Portland is also a young-ish team, one that, as discussed above, isn’t in a championship window-- and therefore doesn’t need to contend immediately. The Clippers’ best player, on the other hand, remains Chris Paul, who is almost 32 years old, and not a young 32 at that. If they are going to achieve a championship, they will win it with him at point guard. Therefore, trading Blake Griffin for Jaylen Brown, Terry Rozier, and picks, or for any other combination of young (and not ready to win) players, doesn’t move the Clippers forward. The Clippers simply aren’t going to receive a player as talented or as explosive as Blake (or DeAndre Jordan) in a trade. Listening to trade offers is fine, as is inquiring towards dream acquisitions (Paul George), even if they are unlikely to happen. But for the Clippers, passivity, letting this squad ride it out, is likely the best option.
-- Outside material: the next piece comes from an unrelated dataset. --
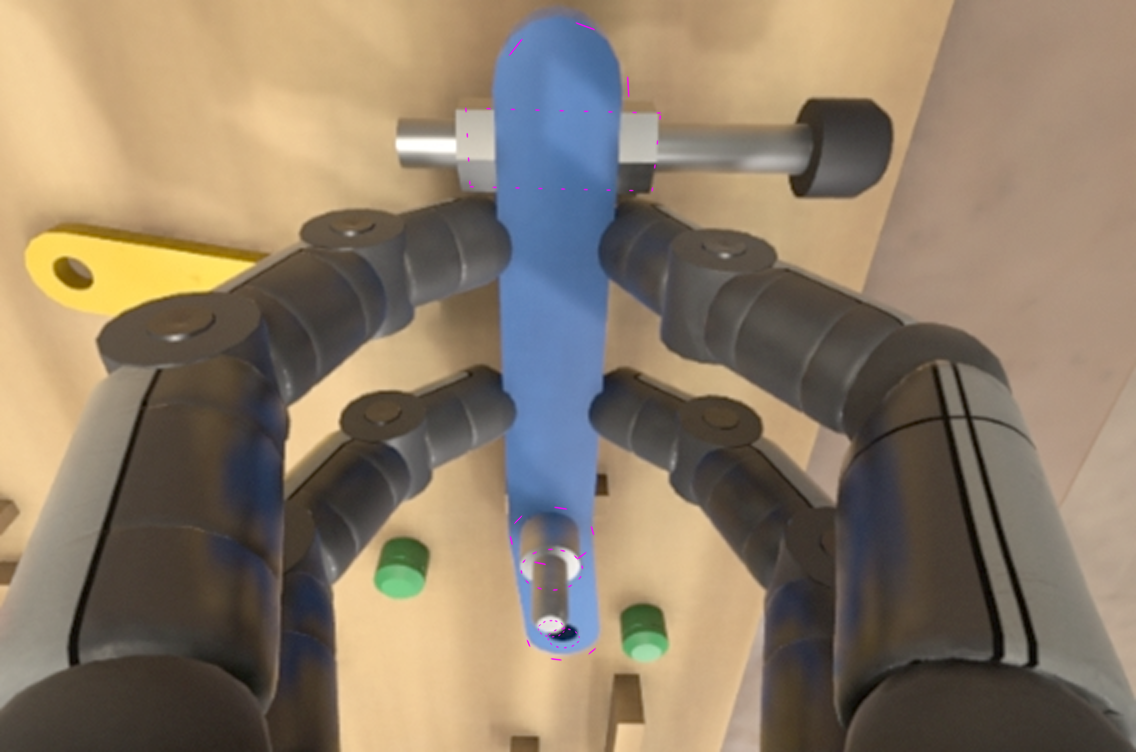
Fans rarely like complacency in their sports teams. There are always upgrades to be made: great players to be acquired, and undesirables to be shipped out. If you aren’t a fan of the defending champions (and occasionally even if you are), you aren’t going to be perfectly satisfied with the situation of your team. Sometimes, as was the case with the Blazers over this summer, this is justified. Neil Olshey and the Blazers’ front office should have attempted to overhaul their roster in a much more comprehensive manner than just adding Evan Turner. They didn’t, and their team has paid the price this season. Doc Rivers hasn’t been a flawless general manager by any means, but his moves this summer have been terrific thus far. The bench is better than ever before, and even has a little bit of depth. There is no need for the Clippers to make a trade, at least not right now.
This issue will be revisited this offseason—Chris Paul, JJ Redick, and Blake Griffin will be free agents, as will other rotation players such as Raymond Felton, Luc Mbah a Moute, and Marreese Speights. With so much of the team up in the air, the results of this season will have a huge impact on the future of this roster going forward. But for this season, the Clippers are going to ride or die with their current roster.